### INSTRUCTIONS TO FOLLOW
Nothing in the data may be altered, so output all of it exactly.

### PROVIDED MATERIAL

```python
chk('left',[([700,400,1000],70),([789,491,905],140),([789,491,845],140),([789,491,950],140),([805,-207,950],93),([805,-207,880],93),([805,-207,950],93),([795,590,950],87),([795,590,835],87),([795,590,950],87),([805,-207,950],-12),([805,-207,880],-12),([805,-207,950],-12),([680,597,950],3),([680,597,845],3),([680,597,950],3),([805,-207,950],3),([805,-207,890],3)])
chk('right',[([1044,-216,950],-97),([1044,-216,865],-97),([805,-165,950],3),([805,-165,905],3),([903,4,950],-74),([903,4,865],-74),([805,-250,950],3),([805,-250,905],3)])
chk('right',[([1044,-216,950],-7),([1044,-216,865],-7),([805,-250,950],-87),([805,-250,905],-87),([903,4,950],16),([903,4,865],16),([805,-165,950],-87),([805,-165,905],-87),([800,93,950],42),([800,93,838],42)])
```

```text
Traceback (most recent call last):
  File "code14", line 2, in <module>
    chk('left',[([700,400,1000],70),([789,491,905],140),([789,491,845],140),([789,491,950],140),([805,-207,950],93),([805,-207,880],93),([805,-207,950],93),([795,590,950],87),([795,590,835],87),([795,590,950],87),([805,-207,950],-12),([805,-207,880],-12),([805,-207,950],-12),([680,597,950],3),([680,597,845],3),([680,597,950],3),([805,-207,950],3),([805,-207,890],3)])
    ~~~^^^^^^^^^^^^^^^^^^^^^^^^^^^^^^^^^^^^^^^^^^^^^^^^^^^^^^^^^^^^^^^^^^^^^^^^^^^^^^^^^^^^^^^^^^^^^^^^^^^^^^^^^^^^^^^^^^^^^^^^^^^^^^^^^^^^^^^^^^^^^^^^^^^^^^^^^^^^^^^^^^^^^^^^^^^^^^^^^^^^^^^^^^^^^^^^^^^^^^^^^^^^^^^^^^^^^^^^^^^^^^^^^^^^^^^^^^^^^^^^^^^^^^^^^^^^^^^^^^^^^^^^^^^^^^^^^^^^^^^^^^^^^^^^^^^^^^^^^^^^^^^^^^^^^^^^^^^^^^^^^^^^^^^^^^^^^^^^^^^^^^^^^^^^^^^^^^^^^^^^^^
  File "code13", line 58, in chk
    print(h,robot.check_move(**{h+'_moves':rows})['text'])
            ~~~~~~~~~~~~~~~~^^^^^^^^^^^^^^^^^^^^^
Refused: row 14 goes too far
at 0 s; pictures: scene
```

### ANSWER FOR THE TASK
```python
chk('left',[([700,400,1000],70),([789,491,905],140),([789,491,845],140),([789,491,950],140),([805,-207,950],93),([805,-207,880],93),([805,-207,950],93),([795,590,950],87),([795,590,835],87),([795,590,950],87),([805,-207,950],-12),([805,-207,880],-12),([805,-207,950],-12),([680,597,950],3),([680,597,845],3),([680,597,950],3),([805,-207,950],3),([805,-207,890],3)])
chk('right',[([1044,-216,950],-97),([1044,-216,865],-97),([805,-165,950],3),([805,-165,905],3),([903,4,950],-74),([903,4,865],-74),([805,-250,950],3),([805,-250,905],3)])
chk('right',[([1044,-216,950],-7),([1044,-216,865],-7),([805,-250,950],-87),([805,-250,905],-87),([903,4,950],16),([903,4,865],16),([805,-165,950],-87),([805,-165,905],-87),([800,93,950],42),([800,93,838],42)])
```

```text
Traceback (most recent call last):
  File "code14", line 2, in <module>
    chk('left',[([700,400,1000],70),([789,491,905],140),([789,491,845],140),([789,491,950],140),([805,-207,950],93),([805,-207,880],93),([805,-207,950],93),([795,590,950],87),([795,590,835],87),([795,590,950],87),([805,-207,950],-12),([805,-207,880],-12),([805,-207,950],-12),([680,597,950],3),([680,597,845],3),([680,597,950],3),([805,-207,950],3),([805,-207,890],3)])
    ~~~^^^^^^^^^^^^^^^^^^^^^^^^^^^^^^^^^^^^^^^^^^^^^^^^^^^^^^^^^^^^^^^^^^^^^^^^^^^^^^^^^^^^^^^^^^^^^^^^^^^^^^^^^^^^^^^^^^^^^^^^^^^^^^^^^^^^^^^^^^^^^^^^^^^^^^^^^^^^^^^^^^^^^^^^^^^^^^^^^^^^^^^^^^^^^^^^^^^^^^^^^^^^^^^^^^^^^^^^^^^^^^^^^^^^^^^^^^^^^^^^^^^^^^^^^^^^^^^^^^^^^^^^^^^^^^^^^^^^^^^^^^^^^^^^^^^^^^^^^^^^^^^^^^^^^^^^^^^^^^^^^^^^^^^^^^^^^^^^^^^^^^^^^^^^^^^^^^^^^^^^^^
  File "code13", line 58, in chk
    print(h,robot.check_move(**{h+'_moves':rows})['text'])
            ~~~~~~~~~~~~~~~~^^^^^^^^^^^^^^^^^^^^^
Refused: row 14 goes too far
at 0 s; pictures: scene
```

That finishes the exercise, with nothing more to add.